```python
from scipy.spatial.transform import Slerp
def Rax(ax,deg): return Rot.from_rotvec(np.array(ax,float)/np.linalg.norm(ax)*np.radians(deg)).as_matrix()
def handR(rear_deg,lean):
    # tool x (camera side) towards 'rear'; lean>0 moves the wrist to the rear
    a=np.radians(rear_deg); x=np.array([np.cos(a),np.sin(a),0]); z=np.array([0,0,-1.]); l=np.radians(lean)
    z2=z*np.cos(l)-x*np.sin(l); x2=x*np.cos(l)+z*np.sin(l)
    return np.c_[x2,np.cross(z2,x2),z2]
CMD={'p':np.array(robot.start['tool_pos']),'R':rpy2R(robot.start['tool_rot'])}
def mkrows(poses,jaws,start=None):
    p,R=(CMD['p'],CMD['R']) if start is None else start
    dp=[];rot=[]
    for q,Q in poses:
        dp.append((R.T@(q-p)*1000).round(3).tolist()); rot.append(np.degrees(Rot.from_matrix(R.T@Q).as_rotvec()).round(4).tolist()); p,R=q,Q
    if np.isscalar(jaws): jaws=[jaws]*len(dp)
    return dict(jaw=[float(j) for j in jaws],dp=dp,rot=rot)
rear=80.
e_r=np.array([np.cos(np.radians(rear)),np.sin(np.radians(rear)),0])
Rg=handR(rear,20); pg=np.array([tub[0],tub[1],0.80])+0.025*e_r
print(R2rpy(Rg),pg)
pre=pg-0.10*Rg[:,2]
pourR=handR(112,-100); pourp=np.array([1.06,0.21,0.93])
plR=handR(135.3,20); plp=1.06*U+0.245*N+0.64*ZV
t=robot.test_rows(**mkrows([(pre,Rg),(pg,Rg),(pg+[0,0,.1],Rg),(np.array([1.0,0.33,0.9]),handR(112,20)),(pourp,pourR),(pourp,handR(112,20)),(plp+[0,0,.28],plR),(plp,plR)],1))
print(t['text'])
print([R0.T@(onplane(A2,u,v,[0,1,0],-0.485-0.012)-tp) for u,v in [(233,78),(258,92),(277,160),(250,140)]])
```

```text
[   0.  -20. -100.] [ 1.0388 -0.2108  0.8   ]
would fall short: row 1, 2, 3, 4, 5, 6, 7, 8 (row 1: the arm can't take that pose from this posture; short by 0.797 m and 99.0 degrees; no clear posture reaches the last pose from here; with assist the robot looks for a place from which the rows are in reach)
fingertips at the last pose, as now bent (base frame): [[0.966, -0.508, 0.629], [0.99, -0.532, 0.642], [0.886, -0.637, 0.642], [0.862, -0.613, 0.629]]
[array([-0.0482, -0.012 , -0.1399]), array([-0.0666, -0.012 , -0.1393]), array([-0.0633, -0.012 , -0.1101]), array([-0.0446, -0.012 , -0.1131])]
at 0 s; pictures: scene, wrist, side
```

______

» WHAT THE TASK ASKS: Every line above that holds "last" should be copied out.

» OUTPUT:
would fall short: row 1, 2, 3, 4, 5, 6, 7, 8 (row 1: the arm can't take that pose from this posture; short by 0.797 m and 99.0 degrees; no clear posture reaches the last pose from here; with assist the robot looks for a place from which the rows are in reach)
fingertips at the last pose, as now bent (base frame): [[0.966, -0.508, 0.629], [0.99, -0.532, 0.642], [0.886, -0.637, 0.642], [0.862, -0.613, 0.629]]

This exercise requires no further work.